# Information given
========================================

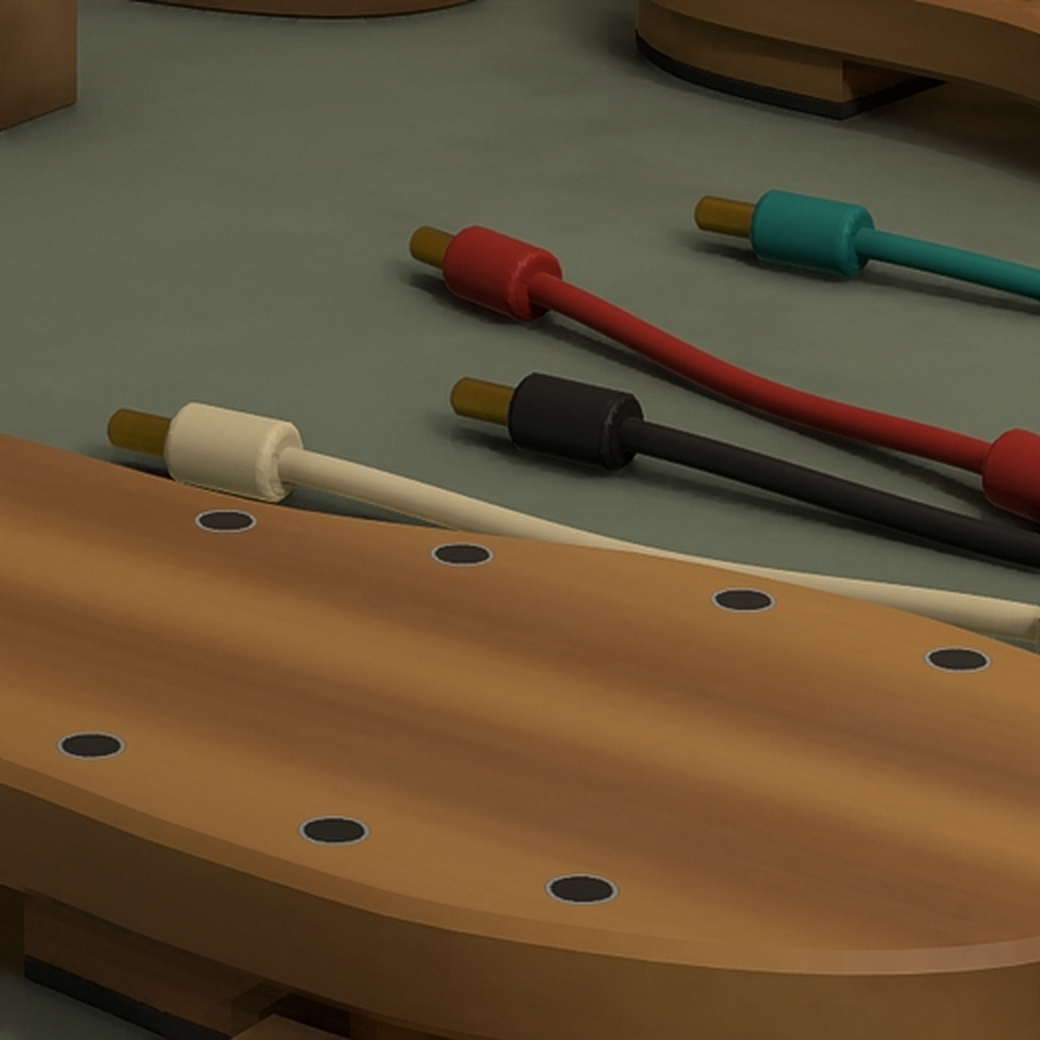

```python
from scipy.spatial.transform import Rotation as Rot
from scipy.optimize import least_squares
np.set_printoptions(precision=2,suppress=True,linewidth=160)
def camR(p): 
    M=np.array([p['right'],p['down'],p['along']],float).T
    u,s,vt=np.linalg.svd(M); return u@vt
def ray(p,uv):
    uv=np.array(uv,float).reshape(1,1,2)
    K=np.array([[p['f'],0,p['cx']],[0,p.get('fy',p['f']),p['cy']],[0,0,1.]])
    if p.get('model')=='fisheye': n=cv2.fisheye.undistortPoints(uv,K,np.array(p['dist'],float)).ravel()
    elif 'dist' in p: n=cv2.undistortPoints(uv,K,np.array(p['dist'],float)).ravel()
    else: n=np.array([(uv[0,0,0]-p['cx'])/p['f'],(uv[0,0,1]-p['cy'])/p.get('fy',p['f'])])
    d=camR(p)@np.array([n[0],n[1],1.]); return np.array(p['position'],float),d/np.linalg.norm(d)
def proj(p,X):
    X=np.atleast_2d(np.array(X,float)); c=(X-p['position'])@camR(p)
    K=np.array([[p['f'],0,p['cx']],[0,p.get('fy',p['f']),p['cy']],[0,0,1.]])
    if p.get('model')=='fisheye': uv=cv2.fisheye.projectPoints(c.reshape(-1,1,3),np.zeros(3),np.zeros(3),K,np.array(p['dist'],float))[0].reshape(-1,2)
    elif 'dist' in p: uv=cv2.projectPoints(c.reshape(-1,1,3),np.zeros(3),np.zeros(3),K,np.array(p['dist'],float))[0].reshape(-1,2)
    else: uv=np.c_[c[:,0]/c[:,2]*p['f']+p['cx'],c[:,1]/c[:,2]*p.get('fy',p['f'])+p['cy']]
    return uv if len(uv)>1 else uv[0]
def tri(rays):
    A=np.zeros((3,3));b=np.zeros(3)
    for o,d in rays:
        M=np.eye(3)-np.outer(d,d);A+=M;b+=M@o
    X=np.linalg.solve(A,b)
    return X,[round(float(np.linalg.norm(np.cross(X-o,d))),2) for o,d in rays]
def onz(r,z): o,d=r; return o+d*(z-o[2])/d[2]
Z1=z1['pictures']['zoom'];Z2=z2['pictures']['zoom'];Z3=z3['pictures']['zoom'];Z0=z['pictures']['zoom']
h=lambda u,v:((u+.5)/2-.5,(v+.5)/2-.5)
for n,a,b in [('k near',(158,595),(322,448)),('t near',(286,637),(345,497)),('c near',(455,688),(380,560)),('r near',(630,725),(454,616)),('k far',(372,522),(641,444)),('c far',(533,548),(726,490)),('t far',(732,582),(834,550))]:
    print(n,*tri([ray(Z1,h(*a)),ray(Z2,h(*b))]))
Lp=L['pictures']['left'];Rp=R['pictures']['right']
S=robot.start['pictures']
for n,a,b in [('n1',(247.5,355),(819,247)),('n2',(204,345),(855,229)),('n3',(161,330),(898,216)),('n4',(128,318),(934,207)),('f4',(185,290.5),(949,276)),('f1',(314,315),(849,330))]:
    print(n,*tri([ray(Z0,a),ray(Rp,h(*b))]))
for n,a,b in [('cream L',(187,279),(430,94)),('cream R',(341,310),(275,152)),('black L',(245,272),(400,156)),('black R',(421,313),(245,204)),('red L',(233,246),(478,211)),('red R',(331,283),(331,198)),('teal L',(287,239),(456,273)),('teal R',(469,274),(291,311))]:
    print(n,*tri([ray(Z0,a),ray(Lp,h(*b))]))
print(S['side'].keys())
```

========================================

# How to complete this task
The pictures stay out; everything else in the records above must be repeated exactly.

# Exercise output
```python
from scipy.spatial.transform import Rotation as Rot
from scipy.optimize import least_squares
np.set_printoptions(precision=2,suppress=True,linewidth=160)
def camR(p): 
    M=np.array([p['right'],p['down'],p['along']],float).T
    u,s,vt=np.linalg.svd(M); return u@vt
def ray(p,uv):
    uv=np.array(uv,float).reshape(1,1,2)
    K=np.array([[p['f'],0,p['cx']],[0,p.get('fy',p['f']),p['cy']],[0,0,1.]])
    if p.get('model')=='fisheye': n=cv2.fisheye.undistortPoints(uv,K,np.array(p['dist'],float)).ravel()
    elif 'dist' in p: n=cv2.undistortPoints(uv,K,np.array(p['dist'],float)).ravel()
    else: n=np.array([(uv[0,0,0]-p['cx'])/p['f'],(uv[0,0,1]-p['cy'])/p.get('fy',p['f'])])
    d=camR(p)@np.array([n[0],n[1],1.]); return np.array(p['position'],float),d/np.linalg.norm(d)
def proj(p,X):
    X=np.atleast_2d(np.array(X,float)); c=(X-p['position'])@camR(p)
    K=np.array([[p['f'],0,p['cx']],[0,p.get('fy',p['f']),p['cy']],[0,0,1.]])
    if p.get('model')=='fisheye': uv=cv2.fisheye.projectPoints(c.reshape(-1,1,3),np.zeros(3),np.zeros(3),K,np.array(p['dist'],float))[0].reshape(-1,2)
    elif 'dist' in p: uv=cv2.projectPoints(c.reshape(-1,1,3),np.zeros(3),np.zeros(3),K,np.array(p['dist'],float))[0].reshape(-1,2)
    else: uv=np.c_[c[:,0]/c[:,2]*p['f']+p['cx'],c[:,1]/c[:,2]*p.get('fy',p['f'])+p['cy']]
    return uv if len(uv)>1 else uv[0]
def tri(rays):
    A=np.zeros((3,3));b=np.zeros(3)
    for o,d in rays:
        M=np.eye(3)-np.outer(d,d);A+=M;b+=M@o
    X=np.linalg.solve(A,b)
    return X,[round(float(np.linalg.norm(np.cross(X-o,d))),2) for o,d in rays]
def onz(r,z): o,d=r; return o+d*(z-o[2])/d[2]
Z1=z1['pictures']['zoom'];Z2=z2['pictures']['zoom'];Z3=z3['pictures']['zoom'];Z0=z['pictures']['zoom']
h=lambda u,v:((u+.5)/2-.5,(v+.5)/2-.5)
for n,a,b in [('k near',(158,595),(322,448)),('t near',(286,637),(345,497)),('c near',(455,688),(380,560)),('r near',(630,725),(454,616)),('k far',(372,522),(641,444)),('c far',(533,548),(726,490)),('t far',(732,582),(834,550))]:
    print(n,*tri([ray(Z1,h(*a)),ray(Z2,h(*b))]))
Lp=L['pictures']['left'];Rp=R['pictures']['right']
S=robot.start['pictures']
for n,a,b in [('n1',(247.5,355),(819,247)),('n2',(204,345),(855,229)),('n3',(161,330),(898,216)),('n4',(128,318),(934,207)),('f4',(185,290.5),(949,276)),('f1',(314,315),(849,330))]:
    print(n,*tri([ray(Z0,a),ray(Rp,h(*b))]))
for n,a,b in [('cream L',(187,279),(430,94)),('cream R',(341,310),(275,152)),('black L',(245,272),(400,156)),('black R',(421,313),(245,204)),('red L',(233,246),(478,211)),('red R',(331,283),(331,198)),('teal L',(287,239),(456,273)),('teal R',(469,274),(291,311))]:
    print(n,*tri([ray(Z0,a),ray(Lp,h(*b))]))
print(S['side'].keys())
```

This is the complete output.